Twisters
2024
Lee Isaac Chung
Voici l’une des plus grosses anomalies filmiques de l’année : à la fois l’un des plus gros succès en salle, explosant tout aux Etats-Unis avec 270 M$ et des retours dithyrambiques, et l’un des plus gros bides avec tout juste 100 M$ pour le reste du monde en combiné, avec cette fois des critiques plus mitigées. Il faut dire que la chasses aux tornades est profondément ancré dans la culture américaine, et la campagne marketing fut assez désastreuse entre le lien inexistant avec Twister, blockbuster à succès des années 90 mais qui a sombré dans l’oubli, et parler des producteurs de Jurassic World quand le dernier volet fut un tel naufrage artistique, ça n’est pas très vendeur… Pourtant, le film est une bien belle surprise.
Qui a-t-il de plus con qu’un américain ? Le saviez-vous, certains d’entre eux chassent les tornades ? Non pas uniquement par plaisir morbide que de voir cet élément de destruction naturel, mais aussi pour se confronter à la peur, au jeu de qui fuira au dernier moment ou qui jouera avec sa vie pour voir si son équipement saura résister. On suivra ainsi d’un côté un influenceur YouTube / Tiktok (Glen Powell) se targuant de pouvoir « chevaucher » des tornades, et de l’autre Javi (Anthony Ramos), travaillant pour une société capitalisant sur les dégâts provoquées par ces dernières. Au milieu, Kate (Daisy Edgar-Jones) va tenter de surmonter ses traumatismes pour travailler une fois de plus sur une technologie de contrôle météorologique et se prévenir contre ces catastrophes.

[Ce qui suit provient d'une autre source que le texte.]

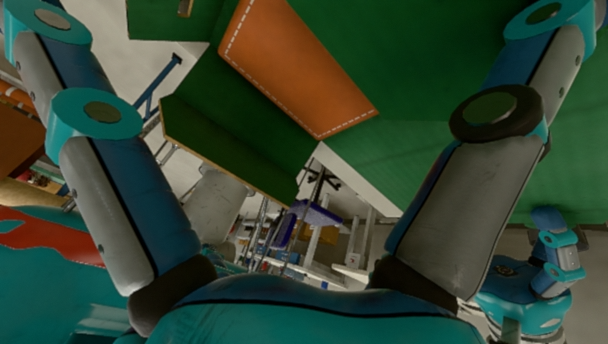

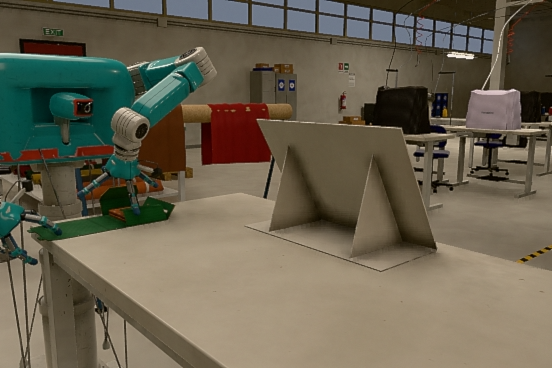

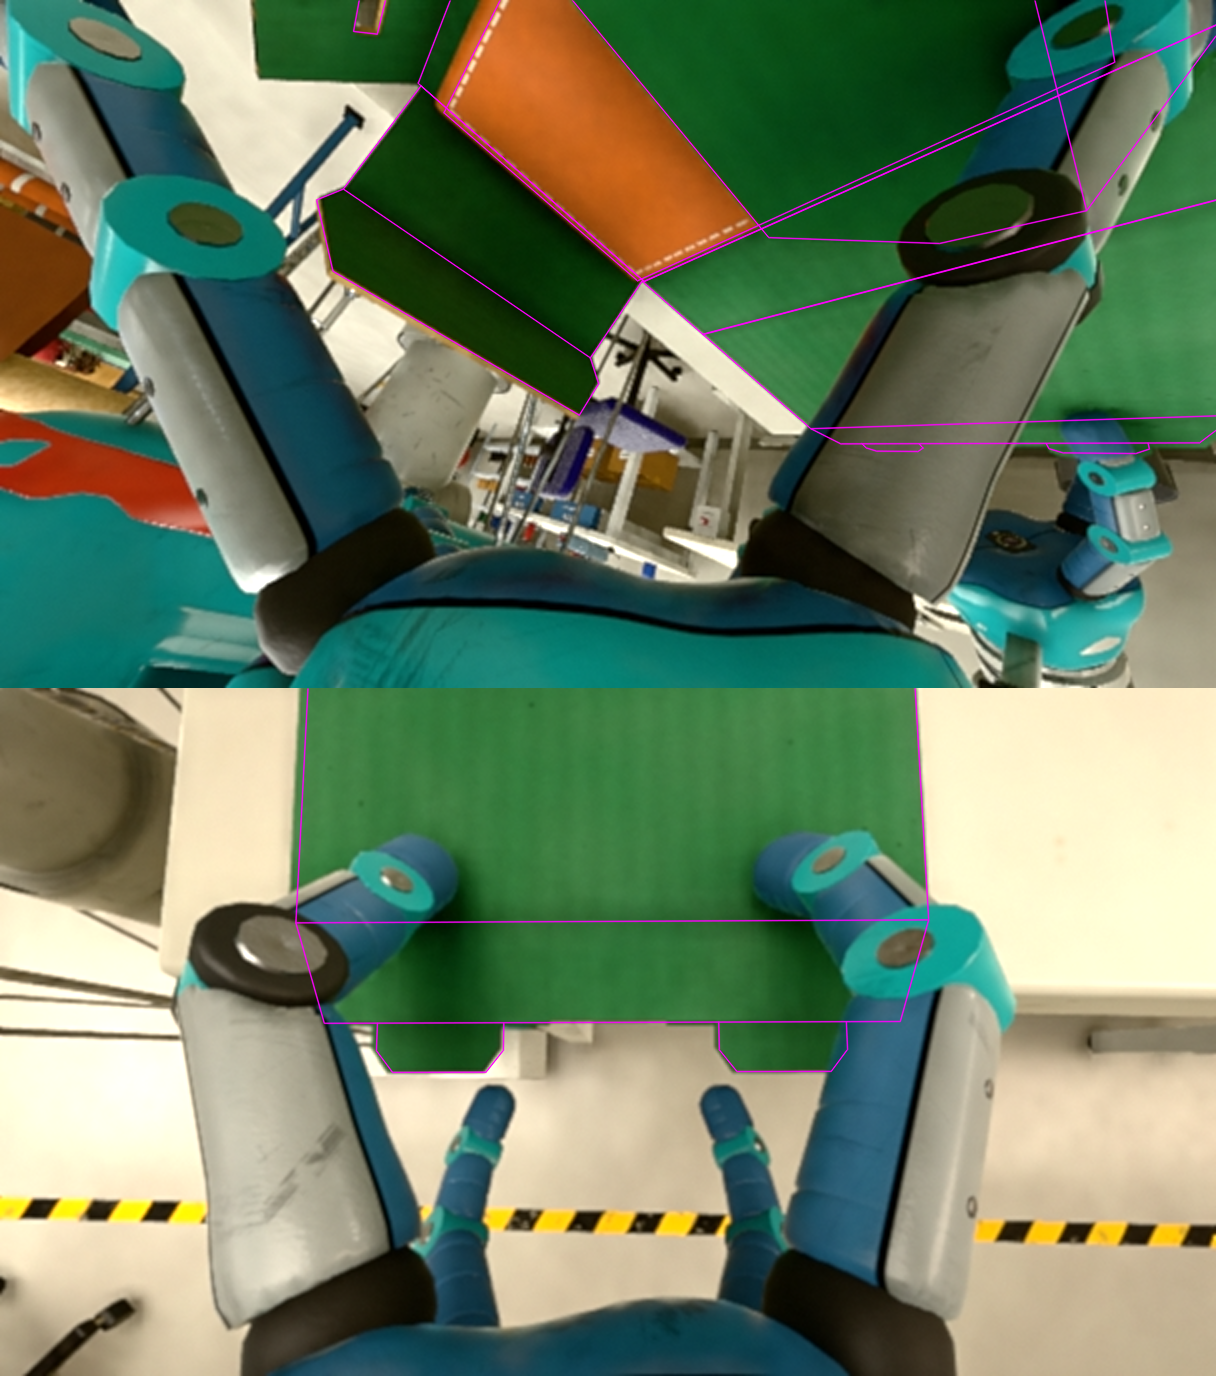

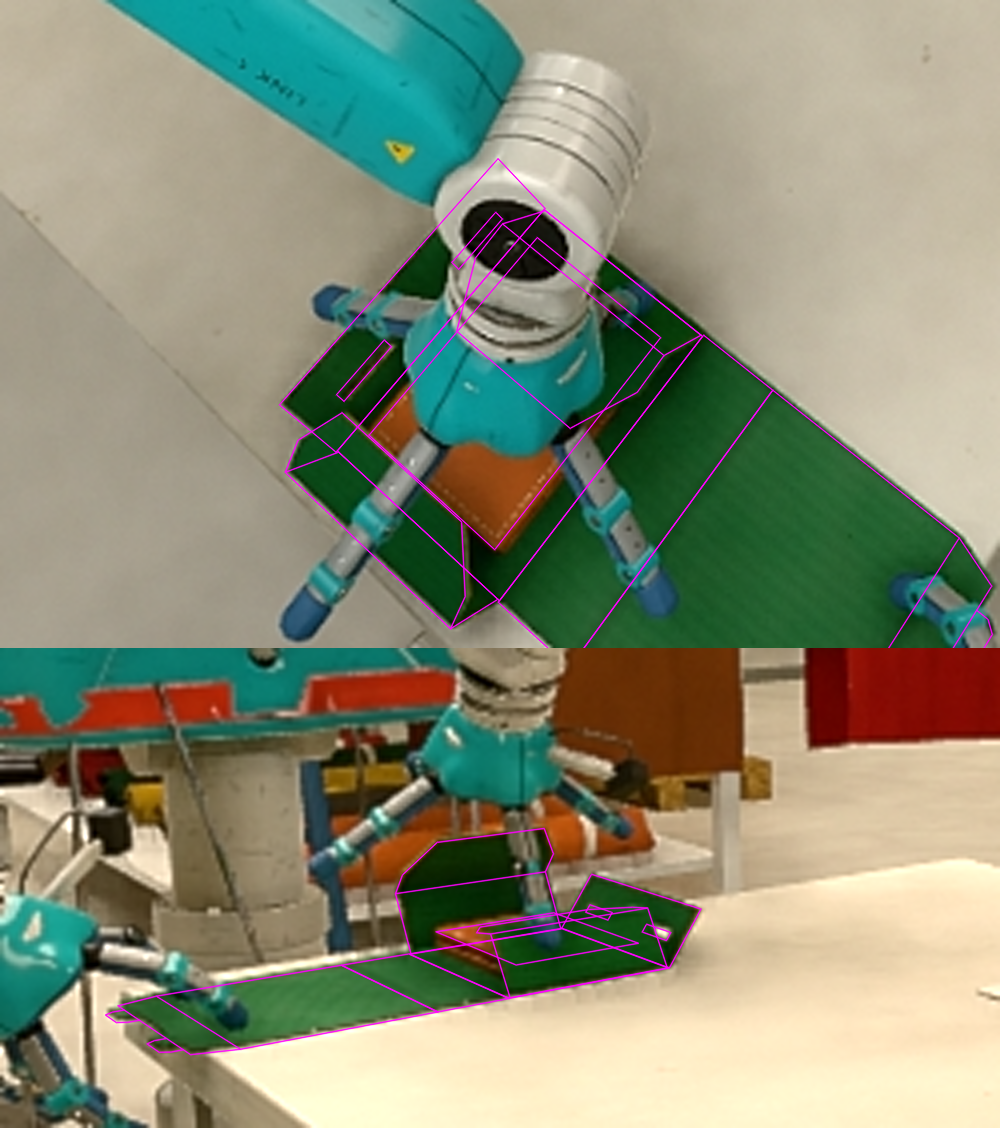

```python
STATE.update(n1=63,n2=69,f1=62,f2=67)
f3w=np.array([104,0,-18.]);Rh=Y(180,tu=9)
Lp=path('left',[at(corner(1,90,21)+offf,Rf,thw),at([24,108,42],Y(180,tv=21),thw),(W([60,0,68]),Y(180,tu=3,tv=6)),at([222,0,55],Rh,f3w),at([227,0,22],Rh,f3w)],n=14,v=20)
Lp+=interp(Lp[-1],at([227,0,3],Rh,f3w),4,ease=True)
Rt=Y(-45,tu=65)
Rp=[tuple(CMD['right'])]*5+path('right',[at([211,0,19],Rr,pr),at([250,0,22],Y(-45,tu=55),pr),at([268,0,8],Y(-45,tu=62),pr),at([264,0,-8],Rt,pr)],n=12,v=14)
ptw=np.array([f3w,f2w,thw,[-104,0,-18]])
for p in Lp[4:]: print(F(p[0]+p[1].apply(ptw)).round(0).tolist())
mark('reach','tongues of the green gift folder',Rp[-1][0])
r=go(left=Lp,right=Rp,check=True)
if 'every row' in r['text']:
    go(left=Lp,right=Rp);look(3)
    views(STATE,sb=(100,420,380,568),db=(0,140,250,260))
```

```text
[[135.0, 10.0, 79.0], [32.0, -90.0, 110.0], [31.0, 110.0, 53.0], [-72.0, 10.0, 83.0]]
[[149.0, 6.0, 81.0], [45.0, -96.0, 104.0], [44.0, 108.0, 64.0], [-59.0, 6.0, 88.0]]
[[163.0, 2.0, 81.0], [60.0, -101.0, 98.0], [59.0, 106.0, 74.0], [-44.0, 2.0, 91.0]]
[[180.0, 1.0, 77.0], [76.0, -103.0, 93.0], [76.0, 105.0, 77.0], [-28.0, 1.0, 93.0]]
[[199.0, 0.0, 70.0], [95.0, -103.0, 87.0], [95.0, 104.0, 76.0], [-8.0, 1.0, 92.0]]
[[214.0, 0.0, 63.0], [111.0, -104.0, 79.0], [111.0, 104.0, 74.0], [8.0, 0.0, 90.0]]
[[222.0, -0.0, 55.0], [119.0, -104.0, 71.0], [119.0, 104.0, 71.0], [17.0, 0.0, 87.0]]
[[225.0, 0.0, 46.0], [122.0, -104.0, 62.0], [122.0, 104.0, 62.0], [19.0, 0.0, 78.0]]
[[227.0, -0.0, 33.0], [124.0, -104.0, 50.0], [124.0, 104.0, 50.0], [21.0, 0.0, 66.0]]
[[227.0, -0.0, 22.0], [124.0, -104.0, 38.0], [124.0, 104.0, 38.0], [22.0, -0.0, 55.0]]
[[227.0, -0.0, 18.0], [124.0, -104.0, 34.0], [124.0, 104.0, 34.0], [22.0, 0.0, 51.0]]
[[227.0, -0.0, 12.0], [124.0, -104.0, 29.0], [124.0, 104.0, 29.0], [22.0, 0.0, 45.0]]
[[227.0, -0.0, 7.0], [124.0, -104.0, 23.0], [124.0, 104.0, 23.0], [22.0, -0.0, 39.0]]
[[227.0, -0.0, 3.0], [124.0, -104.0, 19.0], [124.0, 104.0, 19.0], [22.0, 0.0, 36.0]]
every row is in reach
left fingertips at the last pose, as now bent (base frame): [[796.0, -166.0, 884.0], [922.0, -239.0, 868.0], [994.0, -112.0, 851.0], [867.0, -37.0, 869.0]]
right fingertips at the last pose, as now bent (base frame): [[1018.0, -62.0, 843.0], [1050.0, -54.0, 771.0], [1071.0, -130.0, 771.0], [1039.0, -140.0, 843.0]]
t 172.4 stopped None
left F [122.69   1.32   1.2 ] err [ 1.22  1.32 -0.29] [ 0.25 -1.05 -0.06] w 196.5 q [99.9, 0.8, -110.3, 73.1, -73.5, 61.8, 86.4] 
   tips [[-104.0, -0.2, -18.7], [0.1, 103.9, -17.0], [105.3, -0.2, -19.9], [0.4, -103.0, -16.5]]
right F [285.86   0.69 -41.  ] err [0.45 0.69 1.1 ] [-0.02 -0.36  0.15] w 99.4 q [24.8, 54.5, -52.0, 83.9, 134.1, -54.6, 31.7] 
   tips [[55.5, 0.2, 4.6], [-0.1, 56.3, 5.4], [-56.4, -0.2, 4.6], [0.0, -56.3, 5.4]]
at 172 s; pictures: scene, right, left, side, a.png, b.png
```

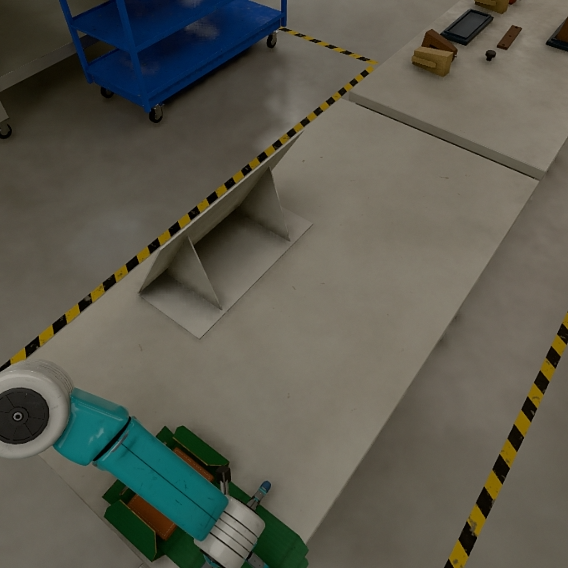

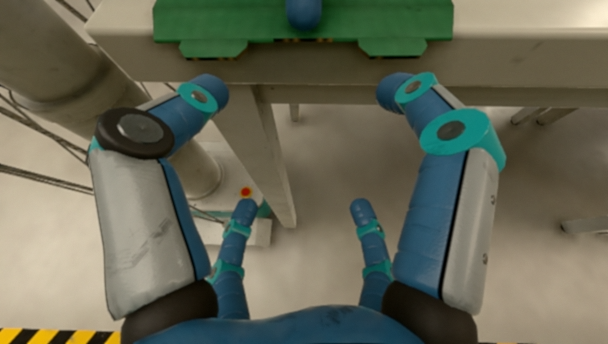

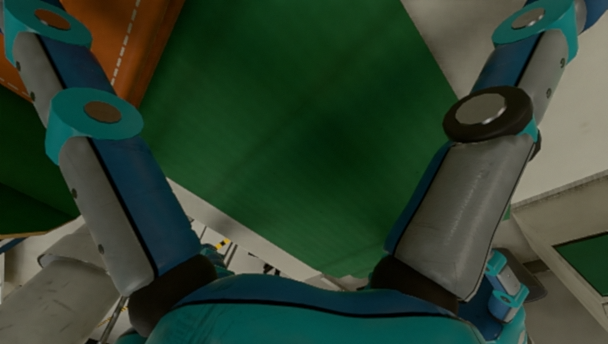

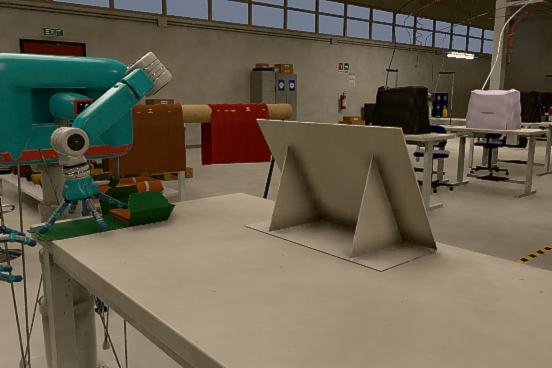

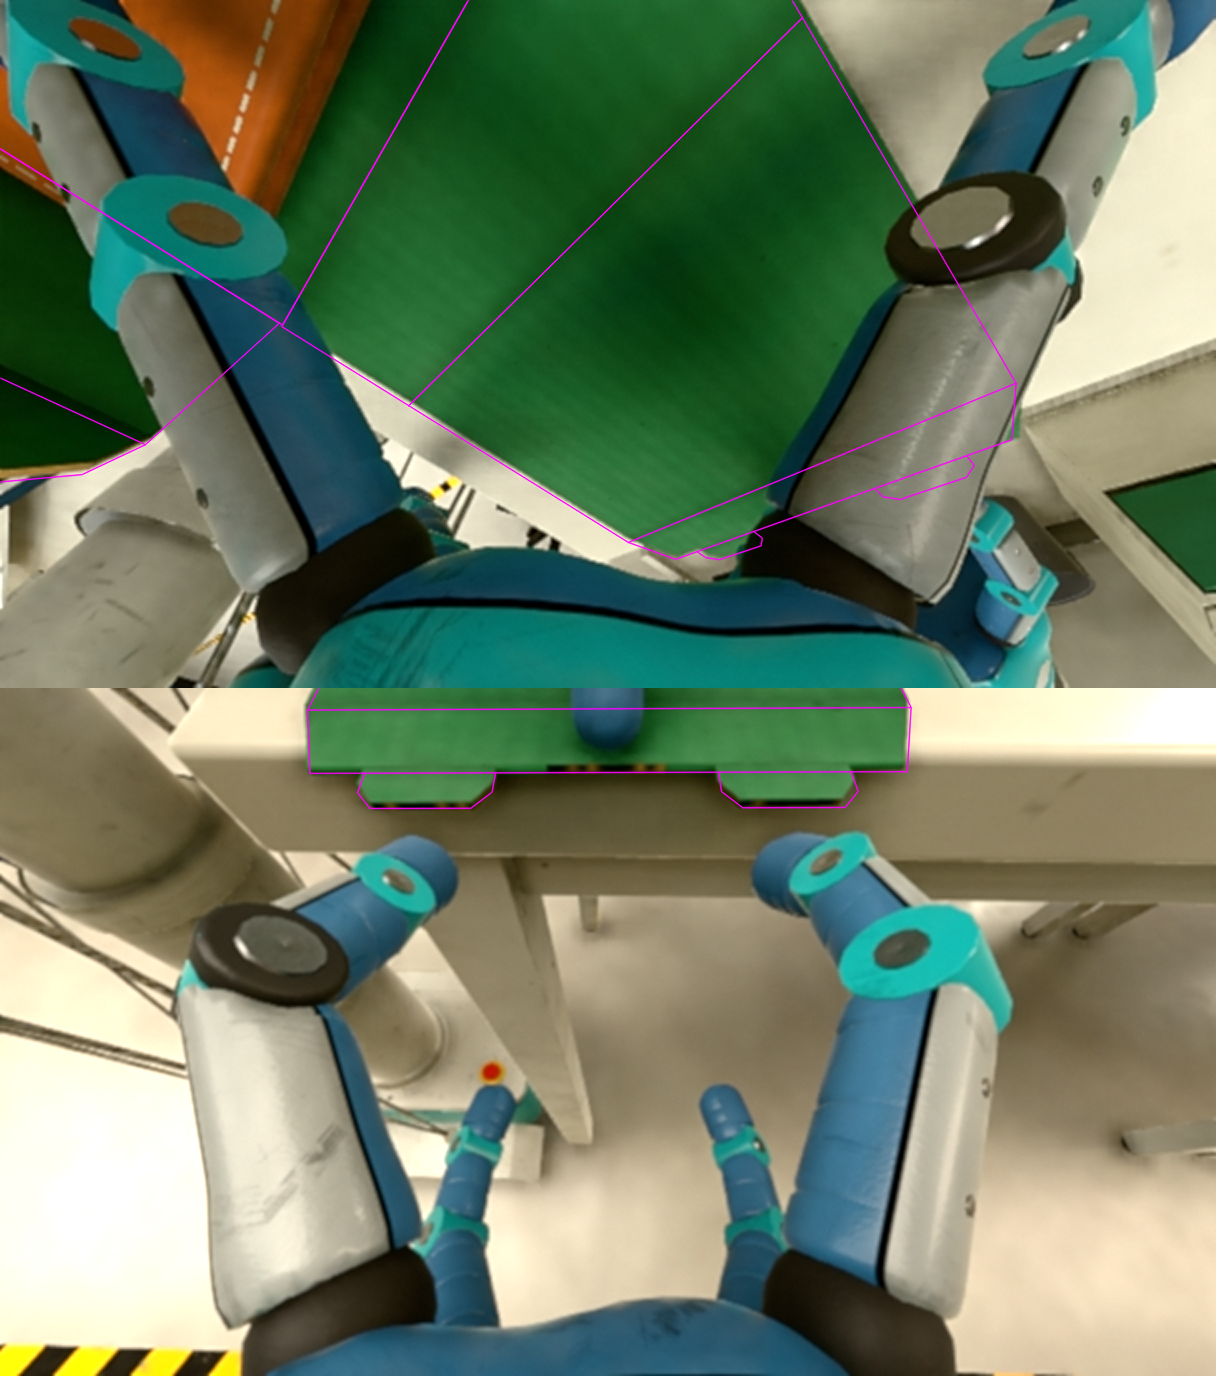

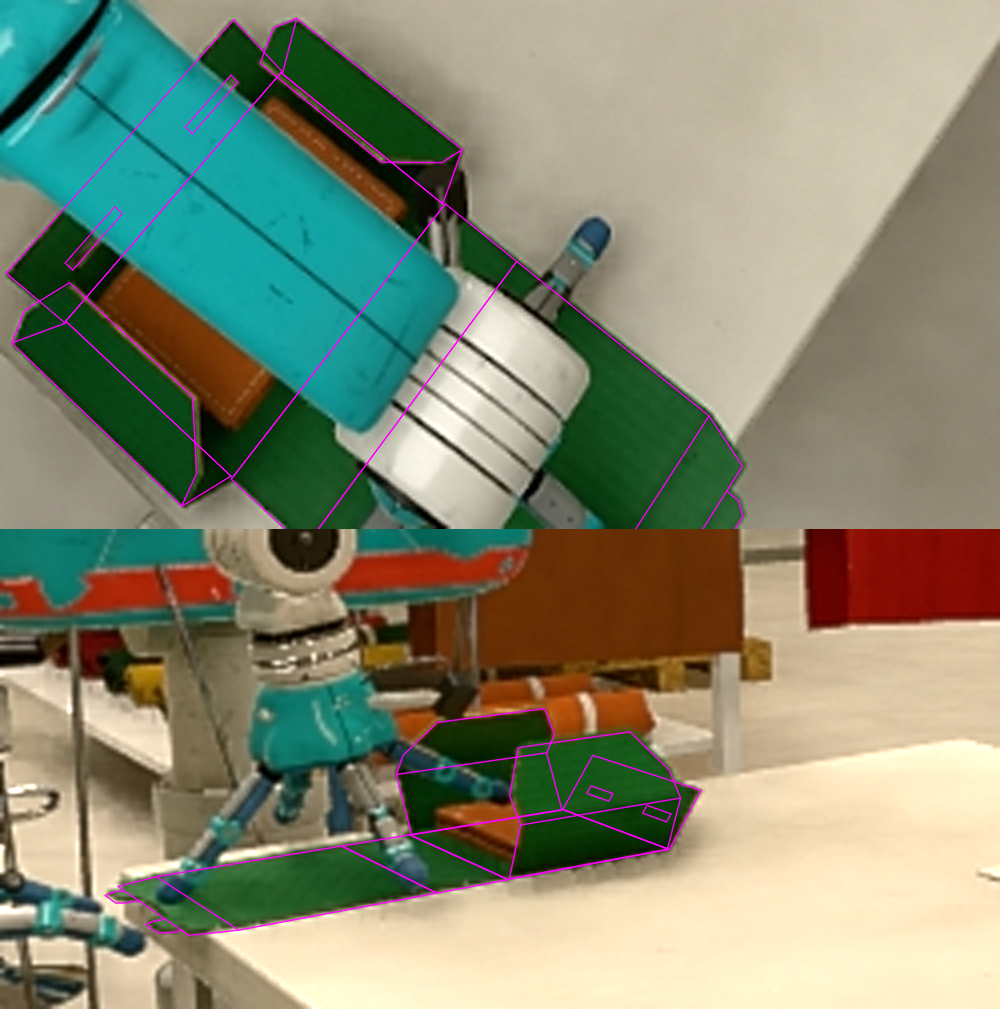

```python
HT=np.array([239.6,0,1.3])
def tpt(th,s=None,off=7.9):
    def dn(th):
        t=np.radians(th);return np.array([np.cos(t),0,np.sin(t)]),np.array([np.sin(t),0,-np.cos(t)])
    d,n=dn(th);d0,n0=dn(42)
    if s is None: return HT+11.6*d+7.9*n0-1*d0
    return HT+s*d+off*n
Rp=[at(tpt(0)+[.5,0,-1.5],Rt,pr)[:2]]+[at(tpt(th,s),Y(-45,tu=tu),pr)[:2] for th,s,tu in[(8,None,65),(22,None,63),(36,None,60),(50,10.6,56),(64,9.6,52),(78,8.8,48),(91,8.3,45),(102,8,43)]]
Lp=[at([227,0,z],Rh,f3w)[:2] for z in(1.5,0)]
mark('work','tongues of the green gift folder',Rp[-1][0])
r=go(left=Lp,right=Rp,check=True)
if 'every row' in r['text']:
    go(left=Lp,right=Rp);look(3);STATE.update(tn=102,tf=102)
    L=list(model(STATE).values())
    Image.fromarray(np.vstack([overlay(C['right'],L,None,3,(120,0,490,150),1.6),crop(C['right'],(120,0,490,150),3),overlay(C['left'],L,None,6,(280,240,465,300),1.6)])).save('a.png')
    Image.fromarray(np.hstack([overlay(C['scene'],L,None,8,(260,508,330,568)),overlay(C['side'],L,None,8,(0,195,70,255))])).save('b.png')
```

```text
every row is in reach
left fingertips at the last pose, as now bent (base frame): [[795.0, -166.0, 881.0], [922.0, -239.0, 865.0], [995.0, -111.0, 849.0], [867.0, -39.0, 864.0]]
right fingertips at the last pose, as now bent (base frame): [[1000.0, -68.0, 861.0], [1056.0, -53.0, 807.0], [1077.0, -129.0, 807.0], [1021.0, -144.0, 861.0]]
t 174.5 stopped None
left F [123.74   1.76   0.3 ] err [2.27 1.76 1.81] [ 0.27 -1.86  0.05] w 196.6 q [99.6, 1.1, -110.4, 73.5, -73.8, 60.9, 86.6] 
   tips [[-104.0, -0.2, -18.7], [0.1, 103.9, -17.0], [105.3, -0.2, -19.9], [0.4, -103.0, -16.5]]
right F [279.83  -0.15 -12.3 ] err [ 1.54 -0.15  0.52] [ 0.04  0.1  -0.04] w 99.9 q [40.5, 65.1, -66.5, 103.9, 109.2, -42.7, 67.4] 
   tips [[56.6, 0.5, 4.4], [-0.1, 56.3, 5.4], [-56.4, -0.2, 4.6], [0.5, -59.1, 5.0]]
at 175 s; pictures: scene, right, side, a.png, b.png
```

Loin d’être un blockbuster décérébré, le film démarre de façon assez crue avec tout simplement l’échec d’une étude scientifique (avec Kiernan Shipka notamment) qui tourne au désastre. La nature n’est pas toujours clémente, et le film montre d’emblée qu’il n’y a pas toujours obligation à inventer des menaces cosmiques ou autre pour impressionner : il y a déjà tout ce qu’il faut dans la réalité. Avec cependant un énorme bémol : à voir le film, on croirait que de milliers de tornades spectaculaires dévastent en permanence toute l’Amérique profonde, ce qui est impossible à croire d’un œil extérieur. Et le pire, c’est que c’est vrai ! Dans ce qui est appelé la « Tornado valley », pendant la saison octobre/novembre, c’est bien des dizaines de tornades qui ravagent la vallée chaque jour ! Mais même avec quelques réticences de suspension d’incrédulité, le film est une réussite sur tout ce qu’il entreprend : il dénonce intelligemment les comportements inconscients, les limitations de la science et met en garde contre la volonté de vouloir tout contrôler, tout en montrant que l’homme peut avoir une influence sur la nature, et le spectacle est à la hauteur. Les effets spéciaux sont incroyables, et avec 155 M$ de budget il fait bien mieux que nombre de productions plus pharaoniques encore, et surtout on ne se contentera pas de deux trois scènes tapageuses. On verra quantité de diverses tornades, avec une grande générosité et diversité de destruction, et ce dès l’introduction. Alors oui, il faut rentrer dans le délire de la chasse aux tornades, ou non d’ailleurs, mais dans tous les cas on ne peut qu’être agréablement surpris par la force de la mise en scène, grandiose, et même l’écriture se montre maligne avec des protagonistes – sauf celui de David Corenswet, au charisme inexistant, ce qui fait très peur pour le prochain Superman – allant au delà des clichés habituels. En vrai on retrouve le plaisir régressif des blockbusters des années 80-90, avec un savoir-faire modernisé et une relecture plus réfléchie, ce qui est déjà beaucoup.